Soziales Lernen, Motorik, Experimentierfreude, Kommunikation werden da angesprochen genauso ist es aber auch möglich im Tanz zu kompensieren, eine Ventilwirkung zu finden, sich selbst zu erfahren, Intelligenz auszuloten, Mitgefühl und Fairness, Humor und Scherz auszuprobieren, sich neu zu erfinden.
Einige Zitate aus der Spielforschung die Ekard Lind zusammen getragen hat. Er sagt:
„Umwandlung fällt den Menschen nirgendwo leichter als im Spiel wo Kräfte frei gesetzt werden, die sonst Mühe bedeuten und wo Verwandlung wie von selbst das Ganze erfasst und umbaut, noch dazu in lustvoll beglückender Art und Weise.“ S 19
„Die oft abfälligen Ansichten über Spiel sind angesichts der vielen Vorteile, die es bietet, unverständlich. Die Einschätzungen reichen von „entbehrlich“ über „unnötig“ bis hin zur vermeintlichen Minderwertigkeit. Vor allem dann, wenn Spiel mit Arbeit verglichen wird, schneidet das Spiel meistens schlecht ab. Viele sehen im Spiel etwas Unvollkommenes, Vorläufiges, das später, wenn es ums Arbeiten geht, abgelegt werden muss. Weil es den Fortschritt behindere und dem Ergebnis schade, abgesehen vom Zeitverlust, den man sich im Spiel einhandeln würde. … Spiel ist nichts Vorläufiges, sondern eine besondere Daseins-Realität innerhalb einer eigenen Verhaltenskategorie im Hinblick auf Motivation, Emotion und Kommunikation, gekennzeichnet durch eigene Sinnhaftigkeit, Qualitäten und Merkmale.“ S 69
„Dort (in der Wissenschaft) wird Spiel nicht nur als eine Erscheinungsform der Kultur begriffen, sondern als eine der grundlegenden Substanzen, als formative Kraft, die Kultur entstehen lässt und verändert. „S22f
S145 „… Aussetzen von Status und Rangordnung, einem fundamentalen Kriterium für freies Spiel“
Und hier noch einige Forschungsergebnisse die Ekard Lind zusammengetragen hat:
Neurobiologie des Spiels S 36
„Spielbedingte Emotionen zeigen in der bildgebenden Darstellung des Gehirns deutlich andere Aktivierungsbereiceh (und deren Kombination) als Handlungen, die nicht auf Spiel zurückgehen. Spiel ist daher „eher ein Bewusstseinszustand als eine Aktivität“. Brown 2009
Im Spiel werden folgende „körpereigenen Drogen“ gebildet: Dopamin, Serotonin, Noradrenalin, Oxytocin, Endorphine sowie Phenethylamin (PEA).
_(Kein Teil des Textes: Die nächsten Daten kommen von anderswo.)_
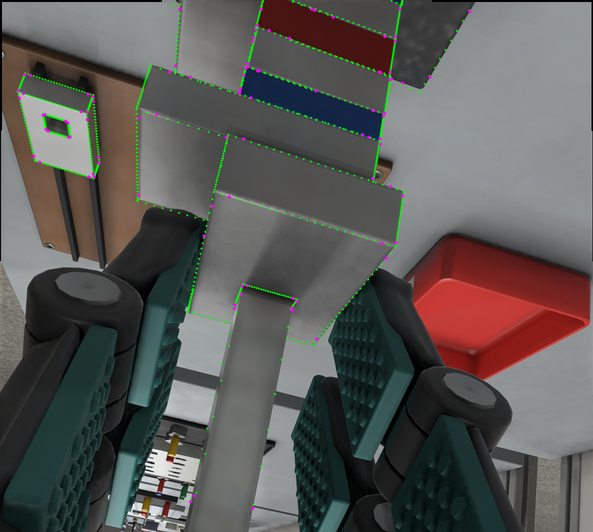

Zum Thema Heilungsraum im Tanz:
Spiel braucht das „entspannte Feld“ das heißt Sicherheit („Playtime generally is safe time“, Bekoff 2002) und Geborgenheit, den Raum des Vertrauens (Donaldson) ebenso spielen wir nicht bei Hunger oder Durst, Krankheit, Angst oder Stress. … Geborgenheit ist wohl der einzige Begriff, der alles umschließt, was ein Lebewesen für sein Wohlergehen benötigt, unter anderem aber auch Sicherheit, Vertrauen, Liebe, Wohlbefinden und Angenommensein. …“
S 34 “ Friedrich Schiller: … der Mensch spielt nur, wo er in voller Bedeutung des Worts Mensch ist und er ist nur da ganz Mensch, wo er spielt.“
Dort wo der Tanz noch Spiel sein darf, frei, spontan, verschwenderisch, andersartig, eigen, lustvoll, dort treffen wir auf die Heilenden Kräfte im Tanz. G.F.